Les docteurs de l’Église ont exercé une grande influence sur le développement du christianisme. Ils sont actuellement au nombre de 37, dont 4 femmes. Traditionnellement, le titre de docteur de l’Église est accordé sur la base de trois conditions : la sainteté manifeste de la vie, préalablement confirmée par la canonisation ; l’éminence de sa doctrine, qui a apporté une grande contribution à la vie de l’Église ; et une déclaration formelle de l’Église par l’intermédiaire du Saint-Père, le pape.
« Quand on analyse la question en profondeur, on voit que le Concile Vatican II était le concile de Newman », disait à son propos le pape saint Paul VI. On peut citer une infinité d’aspects dans lesquels Newman a été un pionnier. Il est le théologien le plus important depuis saint Thomas d’Aquin. Et ce qui est extraordinaire, c’est que sa pensée théologique influence encore aujourd’hui, au XXIe siècle.
Newman était un écrivain prolifique : livres, sermons, traités, articles, plus de 20 000 lettres, poèmes, romans, journaux intimes, prières, etc.
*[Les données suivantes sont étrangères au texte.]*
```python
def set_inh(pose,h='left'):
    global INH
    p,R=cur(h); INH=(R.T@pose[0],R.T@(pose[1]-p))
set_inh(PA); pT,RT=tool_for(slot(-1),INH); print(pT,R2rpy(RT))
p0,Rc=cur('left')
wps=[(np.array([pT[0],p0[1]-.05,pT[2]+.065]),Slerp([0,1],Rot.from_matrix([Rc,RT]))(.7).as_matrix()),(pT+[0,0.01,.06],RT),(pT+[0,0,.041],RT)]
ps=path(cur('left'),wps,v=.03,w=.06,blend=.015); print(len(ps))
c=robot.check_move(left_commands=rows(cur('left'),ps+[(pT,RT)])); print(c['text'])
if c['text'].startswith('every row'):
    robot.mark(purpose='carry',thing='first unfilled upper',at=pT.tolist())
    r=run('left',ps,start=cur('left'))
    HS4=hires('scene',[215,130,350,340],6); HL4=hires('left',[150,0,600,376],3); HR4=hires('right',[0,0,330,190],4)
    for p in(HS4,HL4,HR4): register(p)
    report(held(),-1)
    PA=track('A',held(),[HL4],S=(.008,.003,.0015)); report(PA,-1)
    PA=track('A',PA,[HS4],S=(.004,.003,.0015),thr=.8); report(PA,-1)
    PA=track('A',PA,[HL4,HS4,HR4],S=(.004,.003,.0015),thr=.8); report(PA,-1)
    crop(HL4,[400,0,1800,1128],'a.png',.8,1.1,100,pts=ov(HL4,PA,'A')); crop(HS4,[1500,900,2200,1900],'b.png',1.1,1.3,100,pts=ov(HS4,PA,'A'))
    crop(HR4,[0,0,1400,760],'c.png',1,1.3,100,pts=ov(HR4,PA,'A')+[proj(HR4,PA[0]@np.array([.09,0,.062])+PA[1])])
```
C’est un maître de la prose anglaise. Il a également été professeur, musicien, philosophe, théologien (même s’il ne se définissait pas ainsi), poète, prêtre et cardinal. De plus, il a été béatifié par le pape Benoît XVI en 2010 et canonisé par le pape François en 2019. Il est le seul saint anglais non martyrisé depuis Henri VIII.
Il est impossible de résumer ses contributions les plus significatives en quelques lignes, nous nous contenterons donc de donner un aperçu de certaines de ses magnifiques réflexions :
- Grande synthèse entre foi et raison : Newman est un apologiste qui évangélise en expliquant la foi à partir de ses fondements rationnels. Il est raisonnable de croire en Dieu et en l’Église. Il n’y a pas d’opposition entre foi et raison. Il applique ici une théologie des polarités concordantes.
« En considérant le mystérieux plan divin qui se déployait dans sa propre vie, il en vint à percevoir de manière profonde et permanente que ‘Dieu m’a créé pour accomplir un service précis, il m’a confié une tâche qu’il n’a confiée à personne d’autre. J’ai ma mission’ [1]Méditations et dévotions … Newman est finalement parvenu à une synthèse remarquable entre la foi et la raison, qui étaient pour lui ‘comme deux ailes sur lesquelles l’esprit humain s’élève vers la contemplation de la vérité’ [2]Fides et Ratio, introduction ». [3]Lettre de saint Jean-Paul II à Mgr Vincent Nichols, archevêque de Birmingham, à l’occasion du bicentenaire de Newman . « Dix mille difficultés ne font pas un seul doute » [4]Apologia Pro Vita Sua et CEC n° 157 .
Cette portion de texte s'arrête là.